ICCI offers Associate of Science, Bachelor of Science, Master of Science, and Master of Business Administration degrees.

Associate degrees are offered in business, general studies, and office administration. Business students can choose among several concentrations, including Accounting, Banking, Broadcasting Management, Finance, Hotel and Tourism Management, and Information Systems.

Majors for the Bachelor of Science degree are Business Administration, Human and Social Services, Liberal Studies, and Office Administration. Business students may choose concentrations in Accounting or Finance.

The Master of Science degree is offered in two areas: Human Resources and Education.

==Awarded Degrees==

The college awarded degrees to 54 students in January 2010 at its 37th annual commencement ceremony and 72 degrees two years later in January 2012 at the 39th annual commencement. In 2014, there were 44 graduates with 46 degrees awarded: 18 associate degrees, 16 bachelor's degrees, five master's degrees in human resources and seven master's degrees in business administration. In 2017, forty-six ICCI students received degrees including 17 students who received Bachelor of Science degrees and 17 who earned associate degrees.

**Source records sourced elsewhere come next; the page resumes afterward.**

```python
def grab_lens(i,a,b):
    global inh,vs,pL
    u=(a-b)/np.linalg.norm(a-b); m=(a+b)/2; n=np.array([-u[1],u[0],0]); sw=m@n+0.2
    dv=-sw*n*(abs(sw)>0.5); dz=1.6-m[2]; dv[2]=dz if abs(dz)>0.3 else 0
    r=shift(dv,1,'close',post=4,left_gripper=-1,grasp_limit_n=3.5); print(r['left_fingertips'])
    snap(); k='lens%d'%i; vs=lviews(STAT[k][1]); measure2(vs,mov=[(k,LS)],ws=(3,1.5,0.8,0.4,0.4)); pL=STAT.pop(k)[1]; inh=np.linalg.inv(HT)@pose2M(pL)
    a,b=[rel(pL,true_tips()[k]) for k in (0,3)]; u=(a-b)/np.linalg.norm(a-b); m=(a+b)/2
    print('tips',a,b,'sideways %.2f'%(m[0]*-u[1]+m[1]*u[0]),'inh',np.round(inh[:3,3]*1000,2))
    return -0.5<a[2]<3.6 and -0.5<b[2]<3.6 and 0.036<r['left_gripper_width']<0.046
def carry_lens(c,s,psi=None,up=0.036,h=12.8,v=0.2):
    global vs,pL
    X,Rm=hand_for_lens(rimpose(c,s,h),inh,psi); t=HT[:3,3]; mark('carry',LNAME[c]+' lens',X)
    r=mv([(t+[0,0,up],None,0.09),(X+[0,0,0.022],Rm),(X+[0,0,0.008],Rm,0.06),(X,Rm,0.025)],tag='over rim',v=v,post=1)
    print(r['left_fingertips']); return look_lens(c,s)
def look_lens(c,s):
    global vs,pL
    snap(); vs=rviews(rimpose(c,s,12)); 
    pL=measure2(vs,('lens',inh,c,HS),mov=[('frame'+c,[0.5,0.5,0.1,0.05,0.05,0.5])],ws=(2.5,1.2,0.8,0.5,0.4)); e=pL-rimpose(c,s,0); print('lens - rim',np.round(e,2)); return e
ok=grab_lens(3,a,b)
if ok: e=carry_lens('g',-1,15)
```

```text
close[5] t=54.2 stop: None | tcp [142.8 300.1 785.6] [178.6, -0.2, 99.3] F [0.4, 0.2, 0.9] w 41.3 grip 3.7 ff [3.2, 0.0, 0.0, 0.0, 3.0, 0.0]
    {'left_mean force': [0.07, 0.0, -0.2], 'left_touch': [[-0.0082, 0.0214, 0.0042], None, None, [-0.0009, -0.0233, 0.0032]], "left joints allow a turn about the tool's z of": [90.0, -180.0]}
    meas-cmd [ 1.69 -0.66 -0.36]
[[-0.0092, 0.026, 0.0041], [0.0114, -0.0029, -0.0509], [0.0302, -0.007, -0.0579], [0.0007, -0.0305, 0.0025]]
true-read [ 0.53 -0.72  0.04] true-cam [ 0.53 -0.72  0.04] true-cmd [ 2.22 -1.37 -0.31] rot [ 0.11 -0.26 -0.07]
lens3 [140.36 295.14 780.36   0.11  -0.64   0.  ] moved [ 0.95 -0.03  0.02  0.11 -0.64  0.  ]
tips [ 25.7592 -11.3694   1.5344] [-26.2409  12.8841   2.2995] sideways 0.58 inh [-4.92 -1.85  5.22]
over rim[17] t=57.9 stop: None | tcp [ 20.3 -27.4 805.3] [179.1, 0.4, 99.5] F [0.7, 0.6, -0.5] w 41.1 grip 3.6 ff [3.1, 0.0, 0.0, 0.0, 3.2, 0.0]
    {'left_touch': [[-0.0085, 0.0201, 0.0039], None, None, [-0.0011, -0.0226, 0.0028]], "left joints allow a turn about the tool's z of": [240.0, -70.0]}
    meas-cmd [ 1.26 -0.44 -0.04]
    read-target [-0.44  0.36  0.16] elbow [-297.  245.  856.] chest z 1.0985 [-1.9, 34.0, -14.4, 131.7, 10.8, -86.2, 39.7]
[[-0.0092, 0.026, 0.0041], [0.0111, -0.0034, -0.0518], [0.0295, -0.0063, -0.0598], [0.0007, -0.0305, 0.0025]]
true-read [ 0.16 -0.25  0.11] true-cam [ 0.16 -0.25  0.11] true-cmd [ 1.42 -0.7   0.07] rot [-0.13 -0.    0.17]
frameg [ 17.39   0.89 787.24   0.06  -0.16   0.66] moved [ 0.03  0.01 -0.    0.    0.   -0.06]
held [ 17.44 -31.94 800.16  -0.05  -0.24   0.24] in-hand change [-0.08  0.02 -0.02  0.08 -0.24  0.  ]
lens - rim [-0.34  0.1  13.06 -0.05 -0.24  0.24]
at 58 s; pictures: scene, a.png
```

Summer 2023 saw 31 graduations, including 11 Associate Degrees, 9 Bachelor's degrees and 11 Master's degrees.

==Accreditation==

ICCI is accredited by ASIC UK as a Premier Institution. The International Accreditation Council for Business Education (IACBE) has accredited all of ICCI's business programs.

The Association of Chartered Certified Accountants (ACCA) has granted “Exemption Accreditation” to the college. Exemption Accreditation means ICCI graduates are exempted from certain examination papers ordinarily required by the ACCA. ICCI is recognized by the Cayman Islands Education Council which gives credence to its degrees. Caymanian students attending ICCI are eligible for participation in Cayman Islands Government Scholarship.

==Memberships==
- American Association of Collegiate Registrars and Admissions Officers
- American Council of Education
- American Library Association
- Cayman Islands Chamber of Commerce
- Institute of International Education
- Library and Information Resources Network
- World Association for Christian Communication

==Recognitions==

- Recognized by the Cayman Islands' Education Council; Caymanian students eligible for participation in Cayman Islands Government Scholarship
- ICCI is accredited by ASIC UK as a Premier Institution.
- The International Accreditation Council for Business Education (IACBE) has accredited all of ICCI's business programs.
- The Association of Chartered Certified Accountants (ACCA) has granted "exemption accreditation" to the college, which means that graduates are exempted from certain examination papers offering banking courses. (The BS degree in business administration meets the requirements for admission to the Associate Charter.)